The paper has accumulated tens of thousands of citations on Google Scholar and Semantic Scholar by 2026 and is one of the most heavily cited diffusion-sampling papers of all time. It is consistently listed alongside the original DDPM paper and the score-based SDE paper of Yang Song et al. as one of the three foundational works of the modern diffusion era.[1][5][6]
Use in other generative tasks
Beyond image generation, the DDIM sampler has been adopted for a wide range of diffusion-based modalities and tasks. Audio diffusion models built on top of DDPM-style training, including those used by various text-to-audio systems, frequently expose a DDIM scheduler as a default fast sampler. Video diffusion models, which inherit large per-step compute costs because the U-Net must process a full sequence of frames, were among the early beneficiaries of DDIM-style acceleration, since cutting the step count by 10 to 50 times directly cuts video-synthesis cost in proportion. Imitation learning and robotic policy diffusion, in which a diffusion model is trained to denoise action trajectories rather than pixels, similarly use DDIM as a low-step sampler in real-time control loops.[3]

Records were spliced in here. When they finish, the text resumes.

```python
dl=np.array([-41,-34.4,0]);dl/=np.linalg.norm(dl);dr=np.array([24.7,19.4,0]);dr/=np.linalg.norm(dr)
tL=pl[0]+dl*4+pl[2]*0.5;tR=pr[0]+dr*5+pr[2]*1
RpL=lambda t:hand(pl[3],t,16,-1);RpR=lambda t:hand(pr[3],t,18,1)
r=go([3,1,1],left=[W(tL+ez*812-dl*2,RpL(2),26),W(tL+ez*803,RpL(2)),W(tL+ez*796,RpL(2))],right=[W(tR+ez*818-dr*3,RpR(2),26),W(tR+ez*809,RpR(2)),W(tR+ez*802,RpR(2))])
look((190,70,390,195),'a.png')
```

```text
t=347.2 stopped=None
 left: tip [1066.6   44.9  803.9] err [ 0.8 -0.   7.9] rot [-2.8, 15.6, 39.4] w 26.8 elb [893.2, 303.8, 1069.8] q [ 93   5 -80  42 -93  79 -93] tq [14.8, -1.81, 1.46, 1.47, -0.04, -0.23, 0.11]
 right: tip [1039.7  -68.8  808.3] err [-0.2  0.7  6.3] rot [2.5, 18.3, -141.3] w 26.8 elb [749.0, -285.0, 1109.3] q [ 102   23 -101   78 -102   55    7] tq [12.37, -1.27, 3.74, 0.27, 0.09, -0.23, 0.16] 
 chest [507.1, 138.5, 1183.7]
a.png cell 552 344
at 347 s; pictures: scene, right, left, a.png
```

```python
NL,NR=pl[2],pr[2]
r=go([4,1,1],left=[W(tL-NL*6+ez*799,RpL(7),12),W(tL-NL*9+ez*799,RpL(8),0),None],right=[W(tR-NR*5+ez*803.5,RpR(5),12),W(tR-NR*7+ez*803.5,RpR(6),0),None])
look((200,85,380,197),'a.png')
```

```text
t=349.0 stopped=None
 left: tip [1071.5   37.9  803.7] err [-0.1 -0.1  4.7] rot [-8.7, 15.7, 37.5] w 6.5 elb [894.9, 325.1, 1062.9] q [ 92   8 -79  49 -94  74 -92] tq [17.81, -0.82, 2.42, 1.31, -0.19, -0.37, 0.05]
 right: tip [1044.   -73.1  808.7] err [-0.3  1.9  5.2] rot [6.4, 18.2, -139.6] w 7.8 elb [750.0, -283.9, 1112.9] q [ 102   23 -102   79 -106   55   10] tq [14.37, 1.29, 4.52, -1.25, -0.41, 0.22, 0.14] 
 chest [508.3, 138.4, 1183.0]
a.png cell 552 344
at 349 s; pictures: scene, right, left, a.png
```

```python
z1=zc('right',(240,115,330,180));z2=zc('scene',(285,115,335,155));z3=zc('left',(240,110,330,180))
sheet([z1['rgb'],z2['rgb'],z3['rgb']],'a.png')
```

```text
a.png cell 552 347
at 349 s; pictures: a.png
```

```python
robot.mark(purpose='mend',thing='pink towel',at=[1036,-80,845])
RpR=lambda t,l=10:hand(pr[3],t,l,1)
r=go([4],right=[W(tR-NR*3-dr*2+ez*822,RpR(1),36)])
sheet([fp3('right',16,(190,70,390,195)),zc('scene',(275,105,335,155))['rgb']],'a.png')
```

DDIM-based encoding is used as a primitive for editing tasks even when the editing model itself is more sophisticated than a vanilla diffusion model: for example, ControlNet-conditioned editing pipelines often invert a source image through DDIM, modify the structural conditioning (a Canny edge map, a depth map, a pose skeleton, etc.), and decode through the same DDIM trajectory to produce an edited image whose layout and identity are preserved.[3][10] The same primitive supports null-text inversion, prompt tuning, plug-and-play diffusion features, and a long list of similar real-image editing methods.[12]
Limitations
Several limitations of DDIM, some discussed in the paper itself and others identified by later work, are now well understood.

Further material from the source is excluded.